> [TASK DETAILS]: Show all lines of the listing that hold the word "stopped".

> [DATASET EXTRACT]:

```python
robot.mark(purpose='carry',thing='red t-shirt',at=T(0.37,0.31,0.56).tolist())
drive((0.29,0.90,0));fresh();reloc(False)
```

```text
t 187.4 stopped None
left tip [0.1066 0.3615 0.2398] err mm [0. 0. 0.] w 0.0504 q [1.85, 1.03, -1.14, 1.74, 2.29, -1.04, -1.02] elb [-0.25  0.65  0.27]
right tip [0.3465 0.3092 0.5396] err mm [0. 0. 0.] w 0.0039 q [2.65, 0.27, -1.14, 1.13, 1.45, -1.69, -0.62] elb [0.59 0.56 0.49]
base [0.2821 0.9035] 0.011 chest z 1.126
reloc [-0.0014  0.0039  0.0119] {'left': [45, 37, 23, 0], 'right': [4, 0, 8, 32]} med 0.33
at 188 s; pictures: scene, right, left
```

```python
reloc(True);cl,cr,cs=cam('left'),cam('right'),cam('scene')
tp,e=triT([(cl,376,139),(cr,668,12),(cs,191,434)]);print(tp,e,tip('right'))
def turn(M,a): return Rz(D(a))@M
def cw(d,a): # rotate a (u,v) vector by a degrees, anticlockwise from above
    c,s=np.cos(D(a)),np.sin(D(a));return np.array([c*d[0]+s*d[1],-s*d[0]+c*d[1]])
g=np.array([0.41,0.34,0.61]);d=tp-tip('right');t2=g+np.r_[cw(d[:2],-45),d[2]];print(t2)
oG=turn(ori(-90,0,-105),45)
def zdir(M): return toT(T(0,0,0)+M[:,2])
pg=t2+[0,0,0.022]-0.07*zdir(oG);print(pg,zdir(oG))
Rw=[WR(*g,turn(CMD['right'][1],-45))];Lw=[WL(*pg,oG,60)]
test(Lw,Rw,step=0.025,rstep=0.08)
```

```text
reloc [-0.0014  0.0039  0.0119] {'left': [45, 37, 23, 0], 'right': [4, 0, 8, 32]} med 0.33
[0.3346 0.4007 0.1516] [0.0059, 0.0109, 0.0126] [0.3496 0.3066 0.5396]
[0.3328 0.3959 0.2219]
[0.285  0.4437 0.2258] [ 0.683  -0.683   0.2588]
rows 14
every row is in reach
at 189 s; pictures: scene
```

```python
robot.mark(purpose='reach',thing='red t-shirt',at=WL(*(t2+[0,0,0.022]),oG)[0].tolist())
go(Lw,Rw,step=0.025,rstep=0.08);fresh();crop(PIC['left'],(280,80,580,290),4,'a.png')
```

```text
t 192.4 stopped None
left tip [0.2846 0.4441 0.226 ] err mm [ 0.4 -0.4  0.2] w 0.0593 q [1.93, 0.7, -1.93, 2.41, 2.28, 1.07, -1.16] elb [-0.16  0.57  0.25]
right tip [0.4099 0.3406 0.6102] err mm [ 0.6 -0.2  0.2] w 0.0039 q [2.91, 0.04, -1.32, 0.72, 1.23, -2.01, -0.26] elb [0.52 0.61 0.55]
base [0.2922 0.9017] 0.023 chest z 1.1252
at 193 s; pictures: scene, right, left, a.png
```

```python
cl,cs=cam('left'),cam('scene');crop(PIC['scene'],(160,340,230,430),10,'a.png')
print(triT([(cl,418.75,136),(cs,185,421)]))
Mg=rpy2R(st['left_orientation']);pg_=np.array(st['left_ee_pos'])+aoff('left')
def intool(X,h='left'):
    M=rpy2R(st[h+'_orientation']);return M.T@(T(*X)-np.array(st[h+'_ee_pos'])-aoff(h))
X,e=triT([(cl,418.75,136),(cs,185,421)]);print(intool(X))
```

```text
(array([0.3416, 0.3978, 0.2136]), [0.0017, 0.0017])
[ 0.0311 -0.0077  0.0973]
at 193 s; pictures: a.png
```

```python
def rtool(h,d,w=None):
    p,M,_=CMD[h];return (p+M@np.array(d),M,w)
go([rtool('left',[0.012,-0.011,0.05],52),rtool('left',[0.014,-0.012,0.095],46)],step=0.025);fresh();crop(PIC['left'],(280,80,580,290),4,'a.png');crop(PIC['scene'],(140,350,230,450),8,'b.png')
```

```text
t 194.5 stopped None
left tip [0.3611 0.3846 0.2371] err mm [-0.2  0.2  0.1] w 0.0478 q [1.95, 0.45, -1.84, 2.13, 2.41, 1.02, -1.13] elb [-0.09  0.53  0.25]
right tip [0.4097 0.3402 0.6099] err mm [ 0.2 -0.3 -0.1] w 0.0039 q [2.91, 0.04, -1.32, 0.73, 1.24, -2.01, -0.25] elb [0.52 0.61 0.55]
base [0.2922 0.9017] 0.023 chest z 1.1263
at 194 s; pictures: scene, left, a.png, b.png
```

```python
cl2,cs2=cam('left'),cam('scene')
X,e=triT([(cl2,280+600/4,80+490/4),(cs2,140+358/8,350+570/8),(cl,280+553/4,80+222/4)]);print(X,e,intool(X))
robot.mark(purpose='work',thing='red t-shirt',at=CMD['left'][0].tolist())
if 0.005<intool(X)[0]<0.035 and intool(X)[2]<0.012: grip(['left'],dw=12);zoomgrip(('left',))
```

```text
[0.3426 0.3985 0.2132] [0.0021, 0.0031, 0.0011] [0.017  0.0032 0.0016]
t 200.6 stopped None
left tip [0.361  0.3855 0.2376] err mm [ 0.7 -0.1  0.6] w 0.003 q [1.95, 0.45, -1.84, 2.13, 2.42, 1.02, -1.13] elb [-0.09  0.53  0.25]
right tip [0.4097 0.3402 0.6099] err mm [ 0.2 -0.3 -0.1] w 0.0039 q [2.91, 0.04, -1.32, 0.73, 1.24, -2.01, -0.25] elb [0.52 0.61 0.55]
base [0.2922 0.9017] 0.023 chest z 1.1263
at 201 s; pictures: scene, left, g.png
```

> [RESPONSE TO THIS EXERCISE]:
t 187.4 stopped None
t 192.4 stopped None
t 194.5 stopped None
t 200.6 stopped None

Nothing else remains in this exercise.